Отправилась домой и Арсака, но несколько раз возвращалась обратно в храм, якобы из-за большого почтения к богине. Наконец, хотя и поздно, она ушла, но часто, пока это было возможно, оглядывалась на Теагена.
Вернувшись во дворец, она прямо бросилась в спальню, не снимая нарядов, кинулась на постель и лежала безмолвно. Эта женщина вообще была склонна к запретным наслаждениям, а теперь от непреоборимой красоты Теагена, превосходившей все когда-либо ею виденное, еще больше разгорелась. Так пролежала Арсака всю ночь, часто поворачиваясь с боку на бок, часто из глубины стеная[133]. Она то поднималась, то опять опускалась на постель, сбрасывала с себя одежды и снова падала на ложе. Раз она даже и служанку позвала без причины и опять отослала ее, ничего ей не приказав. Словом, любовь незаметно переходила в безумие.
Наконец старушка, по имени Кибела, одна из постельничих Арсаки, обычно прислуживавшая ей и в любовных делах, вбежала в спальню (ведь ничто из совершавшегося не скрылось от нее, так как светильник горел и вместе с тем как бы разжигал любовь Арсаки) и сказала:
– Что это, госпожа? Какая необычная, новая страсть мучит тебя? Кто это снова появился и смутил мою питомицу? Кто настолько кичлив и безумен, чтобы не уступить такой красоте, чтобы не считать за счастье любовное с тобой общение и пренебречь твоими знаками внимания? Скажи, сладчайшее мое дитятко. Никто не может быть столь адамантовым, чтобы не поддаться моему колдовству. Скажи, и ты не успеешь оглянуться, как все будет готово. В этом деле, думается, ты меня неоднократно испытала.

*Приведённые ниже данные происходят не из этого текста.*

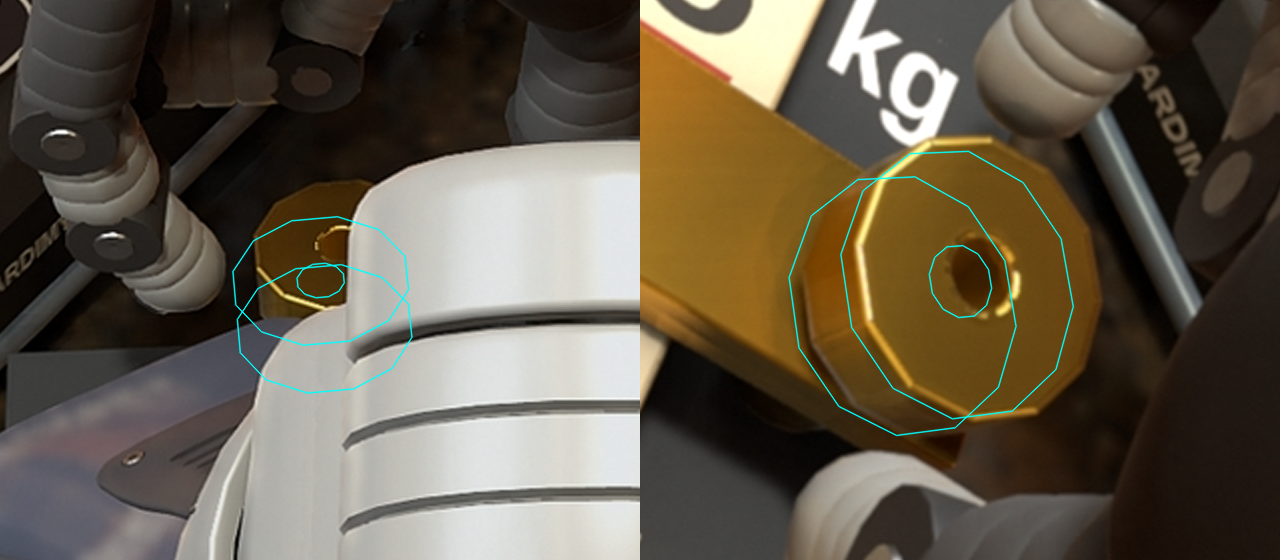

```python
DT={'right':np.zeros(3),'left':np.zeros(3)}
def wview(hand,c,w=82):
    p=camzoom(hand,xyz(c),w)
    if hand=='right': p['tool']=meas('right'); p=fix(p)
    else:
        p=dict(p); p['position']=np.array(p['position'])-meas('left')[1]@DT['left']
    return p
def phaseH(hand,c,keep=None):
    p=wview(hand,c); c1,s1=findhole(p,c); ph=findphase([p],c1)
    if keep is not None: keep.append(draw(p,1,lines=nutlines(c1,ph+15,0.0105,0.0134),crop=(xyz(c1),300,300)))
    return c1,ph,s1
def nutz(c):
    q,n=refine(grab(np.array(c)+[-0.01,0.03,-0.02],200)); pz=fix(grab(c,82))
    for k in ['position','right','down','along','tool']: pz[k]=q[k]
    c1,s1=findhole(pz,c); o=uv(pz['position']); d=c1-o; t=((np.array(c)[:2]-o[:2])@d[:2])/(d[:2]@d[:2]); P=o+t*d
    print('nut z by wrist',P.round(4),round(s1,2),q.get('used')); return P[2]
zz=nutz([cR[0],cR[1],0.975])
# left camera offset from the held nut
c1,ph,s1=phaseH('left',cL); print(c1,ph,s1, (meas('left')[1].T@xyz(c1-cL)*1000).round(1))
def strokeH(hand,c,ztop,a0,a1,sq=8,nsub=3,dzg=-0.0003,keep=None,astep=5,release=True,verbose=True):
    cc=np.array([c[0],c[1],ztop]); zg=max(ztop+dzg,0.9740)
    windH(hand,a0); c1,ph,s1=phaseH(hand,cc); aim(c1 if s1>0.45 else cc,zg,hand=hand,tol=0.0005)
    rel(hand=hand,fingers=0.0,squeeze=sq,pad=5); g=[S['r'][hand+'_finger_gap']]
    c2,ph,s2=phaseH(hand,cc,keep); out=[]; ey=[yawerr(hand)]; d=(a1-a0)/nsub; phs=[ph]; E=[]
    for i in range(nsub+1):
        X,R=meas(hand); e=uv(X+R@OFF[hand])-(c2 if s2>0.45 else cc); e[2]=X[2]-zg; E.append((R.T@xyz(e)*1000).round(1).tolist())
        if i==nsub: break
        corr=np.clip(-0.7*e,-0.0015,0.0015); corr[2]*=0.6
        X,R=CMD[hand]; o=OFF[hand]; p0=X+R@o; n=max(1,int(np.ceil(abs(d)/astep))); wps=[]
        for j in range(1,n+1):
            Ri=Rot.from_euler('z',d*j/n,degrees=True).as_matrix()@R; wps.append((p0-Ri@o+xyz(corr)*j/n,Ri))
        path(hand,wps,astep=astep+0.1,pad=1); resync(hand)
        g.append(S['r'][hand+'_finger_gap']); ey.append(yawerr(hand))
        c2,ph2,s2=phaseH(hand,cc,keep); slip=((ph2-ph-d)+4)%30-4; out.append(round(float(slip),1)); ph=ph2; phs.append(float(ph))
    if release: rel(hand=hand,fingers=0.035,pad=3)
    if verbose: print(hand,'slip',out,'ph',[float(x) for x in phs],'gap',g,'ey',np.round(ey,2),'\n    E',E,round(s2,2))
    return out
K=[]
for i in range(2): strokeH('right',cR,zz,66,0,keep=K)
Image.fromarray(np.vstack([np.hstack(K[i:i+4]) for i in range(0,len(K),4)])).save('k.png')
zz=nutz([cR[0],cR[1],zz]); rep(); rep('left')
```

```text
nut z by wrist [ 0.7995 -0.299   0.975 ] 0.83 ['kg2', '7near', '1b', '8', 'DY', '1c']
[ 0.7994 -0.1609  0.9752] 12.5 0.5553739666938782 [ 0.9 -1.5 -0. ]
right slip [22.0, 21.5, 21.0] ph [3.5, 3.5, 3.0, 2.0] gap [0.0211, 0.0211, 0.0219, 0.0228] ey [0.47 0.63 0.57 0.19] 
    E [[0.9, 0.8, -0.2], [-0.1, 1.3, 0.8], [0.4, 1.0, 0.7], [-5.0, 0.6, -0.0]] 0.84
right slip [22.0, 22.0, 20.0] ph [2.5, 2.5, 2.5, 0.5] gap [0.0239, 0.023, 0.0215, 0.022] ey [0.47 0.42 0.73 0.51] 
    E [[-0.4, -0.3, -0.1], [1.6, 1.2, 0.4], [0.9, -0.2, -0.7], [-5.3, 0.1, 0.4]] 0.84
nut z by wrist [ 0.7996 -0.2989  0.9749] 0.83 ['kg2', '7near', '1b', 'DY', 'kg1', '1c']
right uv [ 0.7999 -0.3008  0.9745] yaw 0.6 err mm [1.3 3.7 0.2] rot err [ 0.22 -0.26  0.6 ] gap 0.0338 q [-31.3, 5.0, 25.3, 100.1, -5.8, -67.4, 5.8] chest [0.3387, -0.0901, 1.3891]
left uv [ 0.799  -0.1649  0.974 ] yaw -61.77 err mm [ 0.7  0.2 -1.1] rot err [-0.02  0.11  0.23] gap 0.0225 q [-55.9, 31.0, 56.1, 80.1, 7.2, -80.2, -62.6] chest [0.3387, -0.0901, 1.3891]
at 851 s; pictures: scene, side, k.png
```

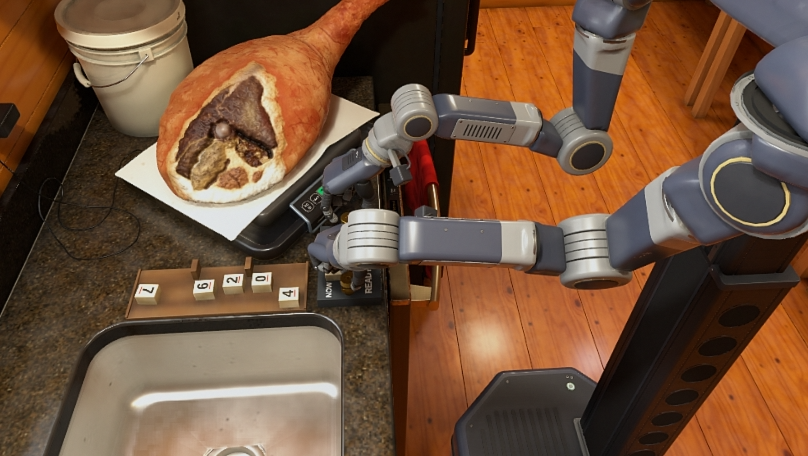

Кибела заворожила Арсаку такими речами, нашептывала ей в уши всяческую лесть, старалась заставить Арсаку выдать ее страсть. Та, немного успокоившись, сказала:
– Я ранена, матушка, так, как никогда еще не бывало. Видела я от тебя много услуг в подобных надобностях, но не знаю, порадуюсь ли я теперь твоему успеху. Поединок, состоявшийся сегодня перед воротами и внезапно прекратившийся, для остальных людей показался бескровным и закончился миром, для меня же стал началом более действенного сражения. Ранена у меня не какая-нибудь часть тела – не в этом дело, – но сама душа. Не в добрый час показали мне того юношу – чужеземца, что бежал с Тиамидом во время поединка. Ты, конечно, знаешь, матушка, о ком я говорю. Среди всех остальных он как молнией сверкал своей красотой. Даже не имеющие склонности к прекрасному – какая-нибудь деревенщина, – и те заметили бы его, не говоря уже о тебе и о твоей многоопытности.
Вот, милейшая, теперь ты знаешь поразившую меня стрелу, настало время пуститься на все хитрости, пора прибегнуть ко всякому старушечьему колдовству, ко всякой вкрадчивости, если ты хочешь, чтобы твоя питомица уцелела. Невозможно мне жить, если я так или иначе не залучу его!
– Знаю я этого юношу, – сказала старуха. – Он широк в груди и в плечах, прямо, высоко и свободно держит голову, превосходя всех ростом, у него сверкающие голубые глаза, со взглядом то ласковым, то грозным, это тот кудрявый, чьи щеки только что опушились золотистым пушком.
Это к нему девка подбежала какая-то, чужестранка, недурная собой, правда, но какая-то шальная, – она внезапно бросилась, обхватила его и повисла на нем. Или ты о другом говоришь, госпожа?
– Нет, о нем, нянюшка. Верно, ты мне напомнила об этом поношении, об этой язве, какие встречаются в блудилищах, правда, она слишком уж много воображает о своей ничтожной, заурядной и наведенной красоте, но она счастливее меня, так как на ее долю выпал такой любовник.